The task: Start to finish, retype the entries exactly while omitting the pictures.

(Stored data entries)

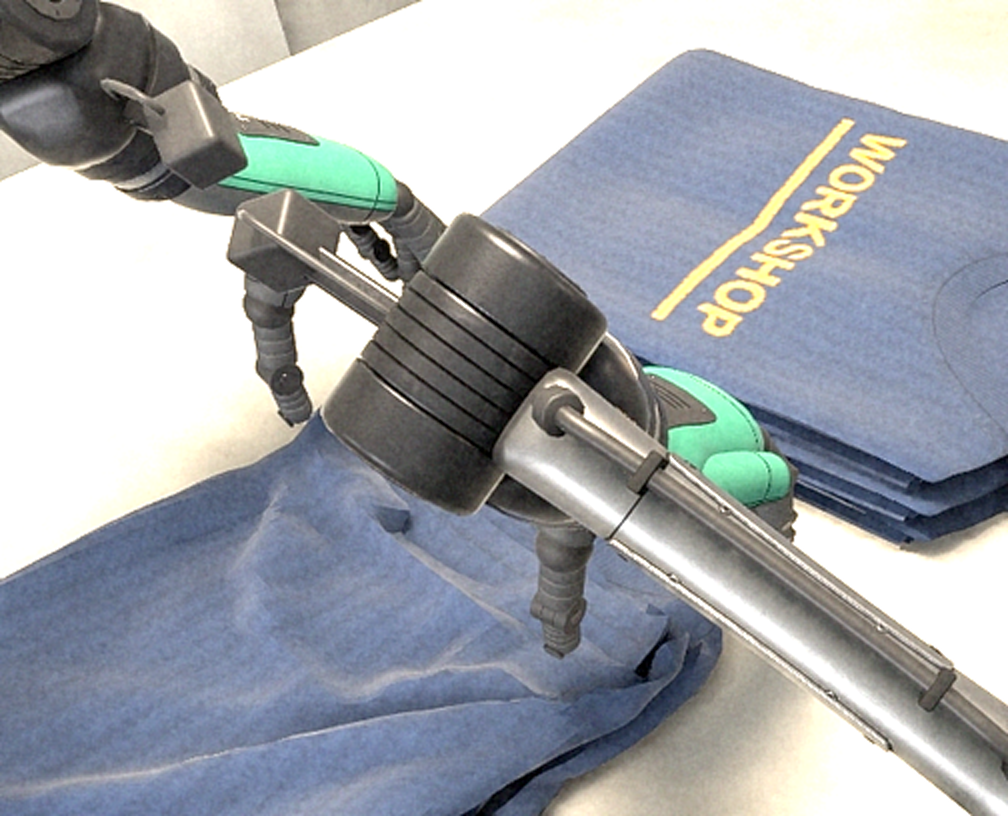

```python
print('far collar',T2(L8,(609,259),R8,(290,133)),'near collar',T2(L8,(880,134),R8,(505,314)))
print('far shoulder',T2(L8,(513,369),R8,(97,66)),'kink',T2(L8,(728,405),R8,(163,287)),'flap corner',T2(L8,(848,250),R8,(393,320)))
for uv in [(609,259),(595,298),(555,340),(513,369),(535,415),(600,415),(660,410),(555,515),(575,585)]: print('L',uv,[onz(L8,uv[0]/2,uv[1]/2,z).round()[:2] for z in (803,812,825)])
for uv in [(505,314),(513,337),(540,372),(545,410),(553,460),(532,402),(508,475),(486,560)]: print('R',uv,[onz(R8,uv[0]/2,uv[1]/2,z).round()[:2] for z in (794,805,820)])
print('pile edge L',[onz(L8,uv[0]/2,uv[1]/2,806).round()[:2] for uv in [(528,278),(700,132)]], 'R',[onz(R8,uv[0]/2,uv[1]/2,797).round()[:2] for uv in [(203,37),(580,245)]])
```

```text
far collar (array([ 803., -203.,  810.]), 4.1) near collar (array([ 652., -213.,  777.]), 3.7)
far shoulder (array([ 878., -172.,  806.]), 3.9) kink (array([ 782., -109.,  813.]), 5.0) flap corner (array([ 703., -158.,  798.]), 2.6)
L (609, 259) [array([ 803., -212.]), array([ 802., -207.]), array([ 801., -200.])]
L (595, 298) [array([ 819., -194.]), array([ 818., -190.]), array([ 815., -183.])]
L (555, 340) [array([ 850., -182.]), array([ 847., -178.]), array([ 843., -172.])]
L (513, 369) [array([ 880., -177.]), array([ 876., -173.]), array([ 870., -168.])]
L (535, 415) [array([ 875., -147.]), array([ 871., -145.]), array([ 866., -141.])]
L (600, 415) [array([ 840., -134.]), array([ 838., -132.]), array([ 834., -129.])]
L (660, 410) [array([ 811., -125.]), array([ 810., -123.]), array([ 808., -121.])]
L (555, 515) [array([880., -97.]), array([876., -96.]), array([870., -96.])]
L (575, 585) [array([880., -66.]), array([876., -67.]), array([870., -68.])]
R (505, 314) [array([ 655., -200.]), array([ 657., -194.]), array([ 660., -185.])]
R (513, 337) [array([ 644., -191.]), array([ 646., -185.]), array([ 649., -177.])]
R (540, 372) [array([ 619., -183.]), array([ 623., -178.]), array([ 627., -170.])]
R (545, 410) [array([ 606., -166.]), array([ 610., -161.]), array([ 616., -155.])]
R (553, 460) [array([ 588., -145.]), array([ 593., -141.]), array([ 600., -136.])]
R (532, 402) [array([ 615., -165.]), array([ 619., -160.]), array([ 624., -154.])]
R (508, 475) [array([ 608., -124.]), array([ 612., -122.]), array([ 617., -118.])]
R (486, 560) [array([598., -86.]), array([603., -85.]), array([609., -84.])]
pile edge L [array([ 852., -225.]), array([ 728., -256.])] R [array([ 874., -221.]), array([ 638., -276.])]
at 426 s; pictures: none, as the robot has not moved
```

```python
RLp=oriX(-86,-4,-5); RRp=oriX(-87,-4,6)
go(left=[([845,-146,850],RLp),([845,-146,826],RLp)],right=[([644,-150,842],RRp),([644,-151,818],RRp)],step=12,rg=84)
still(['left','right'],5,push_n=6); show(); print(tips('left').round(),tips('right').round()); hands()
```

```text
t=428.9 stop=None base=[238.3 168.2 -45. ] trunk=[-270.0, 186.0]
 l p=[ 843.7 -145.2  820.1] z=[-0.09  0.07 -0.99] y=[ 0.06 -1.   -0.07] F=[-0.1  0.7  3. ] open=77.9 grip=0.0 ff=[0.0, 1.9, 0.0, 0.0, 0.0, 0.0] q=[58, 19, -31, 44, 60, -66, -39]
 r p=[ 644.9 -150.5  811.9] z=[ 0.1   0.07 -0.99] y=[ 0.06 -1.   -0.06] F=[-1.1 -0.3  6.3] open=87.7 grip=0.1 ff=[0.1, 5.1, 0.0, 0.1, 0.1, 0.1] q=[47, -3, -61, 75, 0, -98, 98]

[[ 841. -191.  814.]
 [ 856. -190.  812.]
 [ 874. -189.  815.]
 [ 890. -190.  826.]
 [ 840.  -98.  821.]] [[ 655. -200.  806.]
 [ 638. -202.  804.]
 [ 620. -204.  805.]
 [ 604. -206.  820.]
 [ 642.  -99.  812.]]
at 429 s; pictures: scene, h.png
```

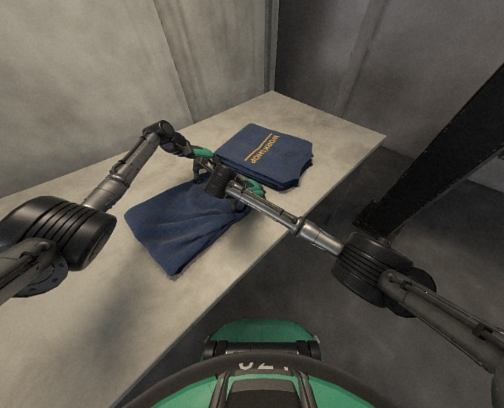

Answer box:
```python
print('far collar',T2(L8,(609,259),R8,(290,133)),'near collar',T2(L8,(880,134),R8,(505,314)))
print('far shoulder',T2(L8,(513,369),R8,(97,66)),'kink',T2(L8,(728,405),R8,(163,287)),'flap corner',T2(L8,(848,250),R8,(393,320)))
for uv in [(609,259),(595,298),(555,340),(513,369),(535,415),(600,415),(660,410),(555,515),(575,585)]: print('L',uv,[onz(L8,uv[0]/2,uv[1]/2,z).round()[:2] for z in (803,812,825)])
for uv in [(505,314),(513,337),(540,372),(545,410),(553,460),(532,402),(508,475),(486,560)]: print('R',uv,[onz(R8,uv[0]/2,uv[1]/2,z).round()[:2] for z in (794,805,820)])
print('pile edge L',[onz(L8,uv[0]/2,uv[1]/2,806).round()[:2] for uv in [(528,278),(700,132)]], 'R',[onz(R8,uv[0]/2,uv[1]/2,797).round()[:2] for uv in [(203,37),(580,245)]])
```

```text
far collar (array([ 803., -203.,  810.]), 4.1) near collar (array([ 652., -213.,  777.]), 3.7)
far shoulder (array([ 878., -172.,  806.]), 3.9) kink (array([ 782., -109.,  813.]), 5.0) flap corner (array([ 703., -158.,  798.]), 2.6)
L (609, 259) [array([ 803., -212.]), array([ 802., -207.]), array([ 801., -200.])]
L (595, 298) [array([ 819., -194.]), array([ 818., -190.]), array([ 815., -183.])]
L (555, 340) [array([ 850., -182.]), array([ 847., -178.]), array([ 843., -172.])]
L (513, 369) [array([ 880., -177.]), array([ 876., -173.]), array([ 870., -168.])]
L (535, 415) [array([ 875., -147.]), array([ 871., -145.]), array([ 866., -141.])]
L (600, 415) [array([ 840., -134.]), array([ 838., -132.]), array([ 834., -129.])]
L (660, 410) [array([ 811., -125.]), array([ 810., -123.]), array([ 808., -121.])]
L (555, 515) [array([880., -97.]), array([876., -96.]), array([870., -96.])]
L (575, 585) [array([880., -66.]), array([876., -67.]), array([870., -68.])]
R (505, 314) [array([ 655., -200.]), array([ 657., -194.]), array([ 660., -185.])]
R (513, 337) [array([ 644., -191.]), array([ 646., -185.]), array([ 649., -177.])]
R (540, 372) [array([ 619., -183.]), array([ 623., -178.]), array([ 627., -170.])]
R (545, 410) [array([ 606., -166.]), array([ 610., -161.]), array([ 616., -155.])]
R (553, 460) [array([ 588., -145.]), array([ 593., -141.]), array([ 600., -136.])]
R (532, 402) [array([ 615., -165.]), array([ 619., -160.]), array([ 624., -154.])]
R (508, 475) [array([ 608., -124.]), array([ 612., -122.]), array([ 617., -118.])]
R (486, 560) [array([598., -86.]), array([603., -85.]), array([609., -84.])]
pile edge L [array([ 852., -225.]), array([ 728., -256.])] R [array([ 874., -221.]), array([ 638., -276.])]
at 426 s; pictures: none, as the robot has not moved
```

```python
RLp=oriX(-86,-4,-5); RRp=oriX(-87,-4,6)
go(left=[([845,-146,850],RLp),([845,-146,826],RLp)],right=[([644,-150,842],RRp),([644,-151,818],RRp)],step=12,rg=84)
still(['left','right'],5,push_n=6); show(); print(tips('left').round(),tips('right').round()); hands()
```

```text
t=428.9 stop=None base=[238.3 168.2 -45. ] trunk=[-270.0, 186.0]
 l p=[ 843.7 -145.2  820.1] z=[-0.09  0.07 -0.99] y=[ 0.06 -1.   -0.07] F=[-0.1  0.7  3. ] open=77.9 grip=0.0 ff=[0.0, 1.9, 0.0, 0.0, 0.0, 0.0] q=[58, 19, -31, 44, 60, -66, -39]
 r p=[ 644.9 -150.5  811.9] z=[ 0.1   0.07 -0.99] y=[ 0.06 -1.   -0.06] F=[-1.1 -0.3  6.3] open=87.7 grip=0.1 ff=[0.1, 5.1, 0.0, 0.1, 0.1, 0.1] q=[47, -3, -61, 75, 0, -98, 98]

[[ 841. -191.  814.]
 [ 856. -190.  812.]
 [ 874. -189.  815.]
 [ 890. -190.  826.]
 [ 840.  -98.  821.]] [[ 655. -200.  806.]
 [ 638. -202.  804.]
 [ 620. -204.  805.]
 [ 604. -206.  820.]
 [ 642.  -99.  812.]]
at 429 s; pictures: scene, h.png
```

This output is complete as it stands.